All of you ladies are in my thoughts and prayers.
prayrosary4life@aol.com
http://hailmaryfullofgrace-mt.blogspot.com/
Love,
Maria <----still praying for a miracle for all of us!
Sew - No, I haven't taken B6 since I first started charting over two years ago. I took it for a few months then stopped for some reason. So this is all me!
ReplyDeleteMaria - Have you checked the Bishops' website for approved treatments? It's very helpful: http://www.usccb.org/prolife/issues/nfp/
treatment.htm
Wow all this mucus on your own that's amazing!! Your body is doing something good!!
ReplyDeleteHave a beautiful Christmas and a great time with your family!!
Merry Christmas. I know how difficult Christmas can be when you are dealing with infertility. Will be asking St. Anne's prayers for you and your husband.
ReplyDeleteI was actually diagnosed with PCOS by using the Creighton model in 2001. My husband and I are also Catholic. After conceiving two boys using monitored clomid cycles I became pregnant for the third time(a BIG SURPRISE even though we were still using the Creighton model) I am due next month with a girl.

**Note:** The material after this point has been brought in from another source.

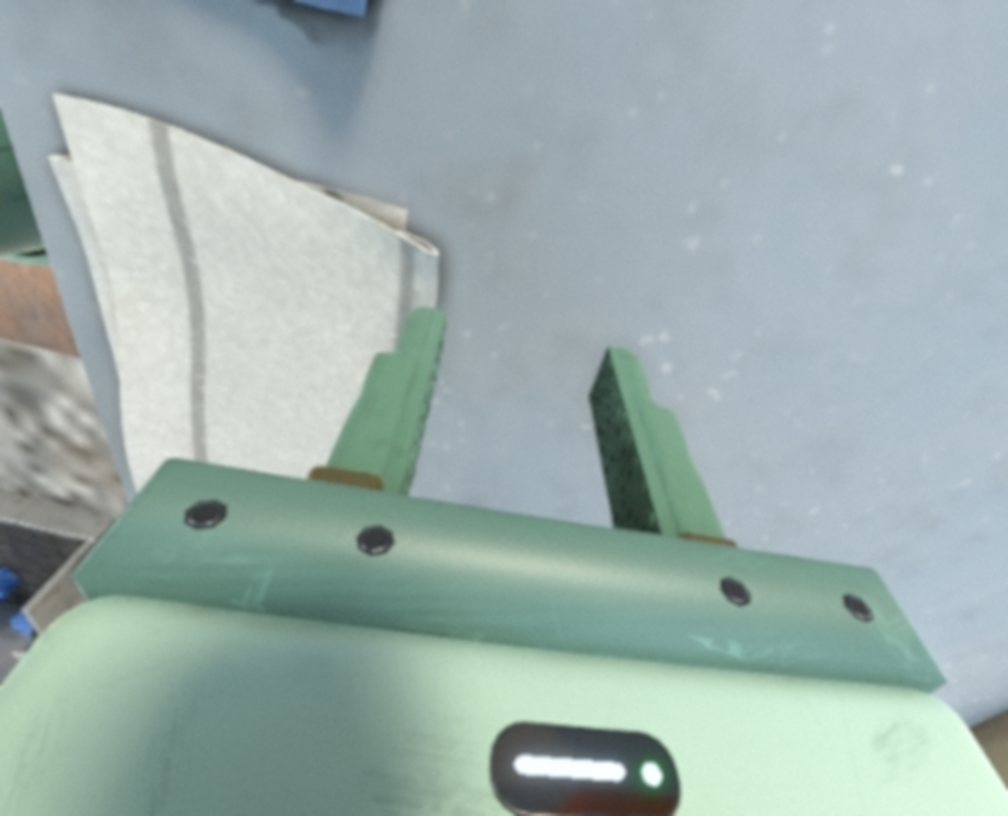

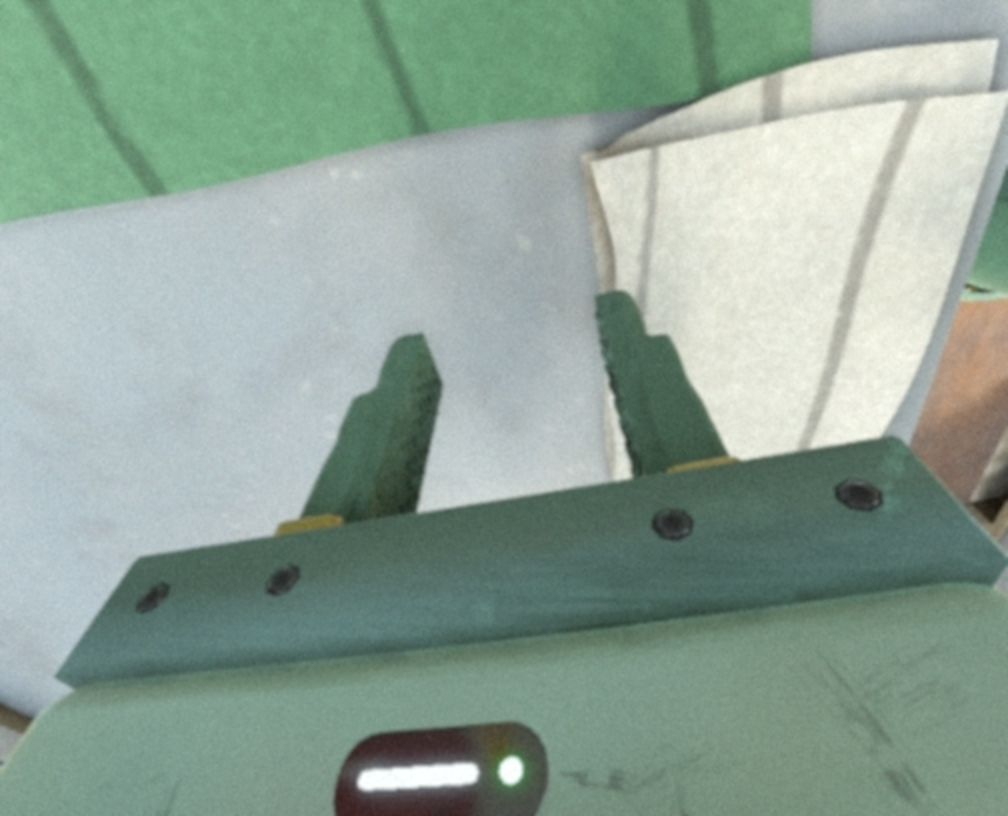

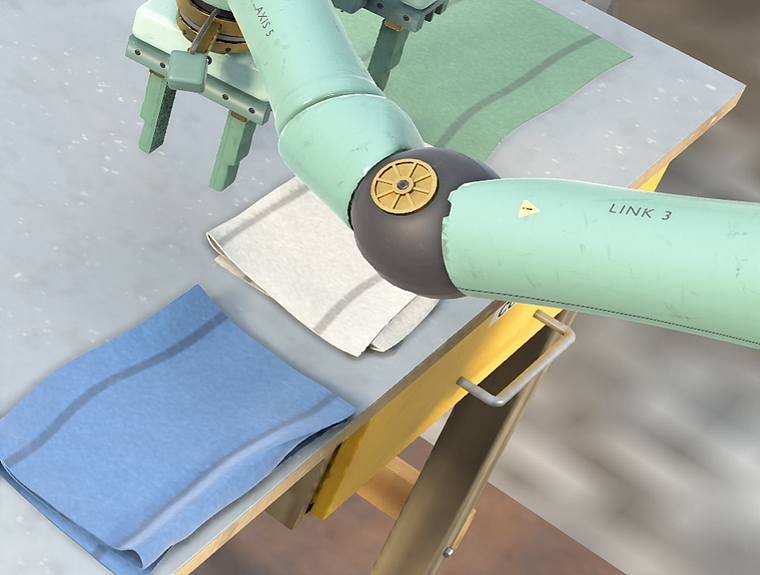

ReplyDeleteBut if you indeed have PCOS I would highly recommend the Insulite PCOS System http:. //pcos.insulitelabs.com/ I also was following the diet recommended in Dr. Nancy Dunne's The Natural Diet Solution for PCOS and Infertility just to keep my PCOS symptoms under control. I really think my body was healed to the point that I became pregnant on my own.
You can also consult with Dr. Hilgers who helped to develop the Creighton Model at the Pope Paul VI Institute. He has helped many women with PCOS get pregnant.
Blessings,
Amy
Cycle day 18 - 19 doesn't seem late to me. Average is CD14, so 18 looks pretty good to me! I'm ovulating on like CD30+...that's late! When will you get back from your family visit? We're all going to look forward to your cycle update when you return. Wishin gyou a safe journey & a Merry Christmas!